Gavin Boothby – SUNY College of Environmental Science & Forestry

For most of my life I’ve been living in a typical North American suburb in Western New York. The houses are all about 20 feet apart, each with a front yard of freshly cut grass and maybe a flower garden along the path to the front door. My house is a three-minute drive to the nearest Walmart, and five minutes to the closest fast-food restaurant. After being used to this for as long as I can remember, to say that living in a southern Chilean home for a week was different would be an understatement. 

I remember the moment I arrived at my home-stay vividly. I was in the back of the van driving on the dirt road. Each house we drove past was further and further apart from each other. We then drove past a long fence that was holding a herd of baby goats inside. While admiring how adorable they were, I realized we had begun to turn into the driveway. I looked out the windshield and saw a family of dogs running happily towards the van, and behind them a woman doing her daily tasks. From the moment I stepped out of the van until the minute I left a week later, I experienced and learned about a completely different way of life than I was used to back home. 
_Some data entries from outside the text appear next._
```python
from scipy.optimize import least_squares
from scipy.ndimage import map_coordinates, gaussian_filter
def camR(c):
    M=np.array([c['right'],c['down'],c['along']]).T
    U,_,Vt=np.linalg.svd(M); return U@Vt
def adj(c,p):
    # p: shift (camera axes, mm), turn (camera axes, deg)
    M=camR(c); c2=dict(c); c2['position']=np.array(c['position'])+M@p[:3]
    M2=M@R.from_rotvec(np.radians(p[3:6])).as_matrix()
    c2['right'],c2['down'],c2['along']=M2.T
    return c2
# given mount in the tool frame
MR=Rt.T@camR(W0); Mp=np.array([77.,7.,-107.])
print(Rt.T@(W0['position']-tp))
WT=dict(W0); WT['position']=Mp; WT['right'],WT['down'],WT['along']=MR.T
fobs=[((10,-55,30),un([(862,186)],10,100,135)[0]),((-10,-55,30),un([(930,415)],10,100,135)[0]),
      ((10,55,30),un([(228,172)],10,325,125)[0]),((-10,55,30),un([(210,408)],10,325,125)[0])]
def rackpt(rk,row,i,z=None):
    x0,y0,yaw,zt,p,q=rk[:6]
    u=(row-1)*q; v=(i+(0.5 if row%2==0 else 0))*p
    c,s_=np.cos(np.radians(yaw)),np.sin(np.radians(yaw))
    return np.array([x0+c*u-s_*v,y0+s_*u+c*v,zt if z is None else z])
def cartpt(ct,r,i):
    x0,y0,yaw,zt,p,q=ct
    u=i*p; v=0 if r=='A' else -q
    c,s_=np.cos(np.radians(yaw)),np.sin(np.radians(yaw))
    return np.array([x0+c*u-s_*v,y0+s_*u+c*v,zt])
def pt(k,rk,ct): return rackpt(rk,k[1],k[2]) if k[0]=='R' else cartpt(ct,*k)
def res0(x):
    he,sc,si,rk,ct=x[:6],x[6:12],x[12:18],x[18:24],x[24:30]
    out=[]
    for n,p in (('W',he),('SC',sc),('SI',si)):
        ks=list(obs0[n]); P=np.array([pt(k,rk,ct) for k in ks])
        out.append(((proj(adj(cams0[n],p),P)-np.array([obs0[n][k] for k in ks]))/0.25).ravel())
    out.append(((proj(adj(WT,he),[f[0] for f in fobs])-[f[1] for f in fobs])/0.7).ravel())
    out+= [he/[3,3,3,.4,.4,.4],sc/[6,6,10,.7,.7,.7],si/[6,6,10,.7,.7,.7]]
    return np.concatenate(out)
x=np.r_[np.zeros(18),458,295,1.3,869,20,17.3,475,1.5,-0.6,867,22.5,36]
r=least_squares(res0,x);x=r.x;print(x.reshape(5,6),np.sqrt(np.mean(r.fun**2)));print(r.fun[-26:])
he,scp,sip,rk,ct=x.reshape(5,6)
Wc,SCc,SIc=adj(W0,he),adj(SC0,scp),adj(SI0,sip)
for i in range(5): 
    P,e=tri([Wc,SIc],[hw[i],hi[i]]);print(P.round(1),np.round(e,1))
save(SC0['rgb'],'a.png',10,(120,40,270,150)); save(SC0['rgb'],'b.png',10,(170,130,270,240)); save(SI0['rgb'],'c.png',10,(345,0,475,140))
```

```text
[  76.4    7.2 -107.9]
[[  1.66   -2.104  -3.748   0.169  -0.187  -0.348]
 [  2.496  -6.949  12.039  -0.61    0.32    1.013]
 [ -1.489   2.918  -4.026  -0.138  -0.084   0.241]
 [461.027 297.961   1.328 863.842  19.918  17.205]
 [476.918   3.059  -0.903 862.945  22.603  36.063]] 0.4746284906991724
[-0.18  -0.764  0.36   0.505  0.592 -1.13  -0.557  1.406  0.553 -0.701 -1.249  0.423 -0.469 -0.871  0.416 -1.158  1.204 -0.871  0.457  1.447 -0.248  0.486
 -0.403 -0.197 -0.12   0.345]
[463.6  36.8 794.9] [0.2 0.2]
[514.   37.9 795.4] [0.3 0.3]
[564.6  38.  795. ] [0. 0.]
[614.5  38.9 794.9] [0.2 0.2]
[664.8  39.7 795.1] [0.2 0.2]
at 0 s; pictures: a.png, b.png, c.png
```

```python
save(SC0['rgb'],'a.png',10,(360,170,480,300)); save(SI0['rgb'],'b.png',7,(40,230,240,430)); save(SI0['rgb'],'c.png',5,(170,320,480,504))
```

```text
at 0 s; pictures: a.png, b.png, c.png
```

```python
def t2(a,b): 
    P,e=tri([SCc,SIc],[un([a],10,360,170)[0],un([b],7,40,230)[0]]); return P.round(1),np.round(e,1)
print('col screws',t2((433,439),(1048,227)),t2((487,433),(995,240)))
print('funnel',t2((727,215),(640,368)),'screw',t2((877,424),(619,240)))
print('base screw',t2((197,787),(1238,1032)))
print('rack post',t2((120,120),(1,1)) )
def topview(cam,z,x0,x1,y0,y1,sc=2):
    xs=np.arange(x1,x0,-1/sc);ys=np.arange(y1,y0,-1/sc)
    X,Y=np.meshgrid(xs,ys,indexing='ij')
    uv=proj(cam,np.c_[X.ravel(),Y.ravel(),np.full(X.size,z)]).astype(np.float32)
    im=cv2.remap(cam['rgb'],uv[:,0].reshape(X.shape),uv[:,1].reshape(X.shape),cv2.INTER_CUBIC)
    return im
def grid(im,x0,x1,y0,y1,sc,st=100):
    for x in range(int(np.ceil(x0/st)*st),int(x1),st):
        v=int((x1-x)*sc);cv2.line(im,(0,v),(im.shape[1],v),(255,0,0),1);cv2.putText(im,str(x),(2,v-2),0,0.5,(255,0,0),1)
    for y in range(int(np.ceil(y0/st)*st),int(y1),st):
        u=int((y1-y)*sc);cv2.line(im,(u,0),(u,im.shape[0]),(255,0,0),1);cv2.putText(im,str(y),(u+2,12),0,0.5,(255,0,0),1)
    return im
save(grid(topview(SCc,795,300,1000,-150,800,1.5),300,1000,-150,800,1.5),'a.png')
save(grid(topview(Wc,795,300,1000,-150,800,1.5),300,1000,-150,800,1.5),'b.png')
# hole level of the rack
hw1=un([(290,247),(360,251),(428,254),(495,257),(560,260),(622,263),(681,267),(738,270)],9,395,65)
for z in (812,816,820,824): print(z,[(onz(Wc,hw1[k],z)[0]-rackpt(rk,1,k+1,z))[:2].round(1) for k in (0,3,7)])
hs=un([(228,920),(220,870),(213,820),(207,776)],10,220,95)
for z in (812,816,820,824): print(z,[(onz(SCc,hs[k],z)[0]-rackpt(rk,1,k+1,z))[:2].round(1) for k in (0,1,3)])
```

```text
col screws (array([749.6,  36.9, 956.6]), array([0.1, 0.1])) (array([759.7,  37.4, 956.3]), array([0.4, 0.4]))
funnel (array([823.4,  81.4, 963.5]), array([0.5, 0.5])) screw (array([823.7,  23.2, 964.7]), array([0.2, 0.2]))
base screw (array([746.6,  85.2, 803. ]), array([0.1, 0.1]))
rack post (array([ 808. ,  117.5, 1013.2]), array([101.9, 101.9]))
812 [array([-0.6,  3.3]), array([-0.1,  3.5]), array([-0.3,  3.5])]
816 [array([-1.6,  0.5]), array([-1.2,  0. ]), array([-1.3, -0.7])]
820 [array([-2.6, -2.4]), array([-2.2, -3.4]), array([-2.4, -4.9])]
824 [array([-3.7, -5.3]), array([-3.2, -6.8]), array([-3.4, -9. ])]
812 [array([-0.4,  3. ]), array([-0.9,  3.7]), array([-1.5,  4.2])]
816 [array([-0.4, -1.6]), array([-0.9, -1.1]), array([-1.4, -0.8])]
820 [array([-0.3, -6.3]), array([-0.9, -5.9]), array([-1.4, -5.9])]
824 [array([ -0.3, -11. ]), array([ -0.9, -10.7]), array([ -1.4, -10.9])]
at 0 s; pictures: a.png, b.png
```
My friends Kiera and Margaret and I were introduced to Leo, the woman who’d be taking care of us and sharing her home with us for the next week. We got a tour of her house, which had a cozy kitchen and living room area with a large dining table, a few bedrooms, and a bathroom with a nice shower (which I hadn’t seen in weeks). She then took us back outside and showed us more of her land which had a row of greenhouses, various animal pens, and lots of open space for the animals to roam. It was absolutely beautiful.

We spent the rest of the morning weeding in one of the many greenhouses, then had lunch with the whole family. After lunch, we went to scoop goat poop into buckets and spread them over the area we had just weeded. Leo then showed us how to plant lettuce in staggered rows, which we did until all the soil we weeded was full of small lettuce plants. Then Leo took us to a different greenhouse and let us pick strawberries to snack on. I had been missing fresh berries for some time, so this was a super nice surprise. Leo let us rest until dinner where we talked and got to know each other more, until we went to bed.

Inside one of Leo’s greenhouses, where she grows lettuce, cilantro, and many other vegetables.

This is what most of our days looked like at Leo’s house. Wake up, eat breakfast together, work around the farm until lunch, eat a big lunch, return to work until evening, then rest until dinner. Other tasks we did on the farm besides weeding and planting included milking cows, cleaning greenhouses, feeding chickens, and helping transport firewood for the house.

Photo Credit: Kiera Burke That’s me milking one of Leo’s cows. This was the first time I ever milked a cow! I was only able to get a cup of milk in the same amount of time it took Leo to fill a whole bowl.

Now besides the obvious differences in mine and Leo’s ways of life, I noticed something not as apparent. Everything Leo does in her day-to-day life on the farm is linked with conservation. The way she grows her crops in staggered rows and plants different vegetables in the same area helps them grow better and keeps the soil healthier. Then what she and her family don’t eat themselves, she takes into Cochrane to sell to the community, minimizing waste. All the weeds we took out of the greenhouses were given to the chickens to eat. Then all the eggs were collected and eaten as well. Also, instead of using harsh chemical fertilizers like we would in the United States, Leo exclusively uses goat poop to fertilize her crops. 

The greenhouses aren’t the only sustainable things on her farm though. When we collected wood for the house, we drove out to a mountain on her and her husband Modesto’s ranch. Leo went into the forest and carefully chose recently dead trees to cut down and chop into smaller logs that we carried to the truck to bring back. This process isn’t harmful to the forest at all because she only chose dead trees. Then, the logs are used in the wood-burning stove to not only cook food, but to heat the whole house, including the water in the sinks and shower. 

Leo’s truck bed filled to the brim with wood we gathered. She told us that chopping and collecting wood is her favorite task she does on the farm.

Seeing all of this was so inspiring to me because I realized that it’s possible to live off the land in a sustainable and environmentally friendly way. Leo took resources from the land but always found a way to repay what she took in one way or another. The land helps her live, and she helps the land in return.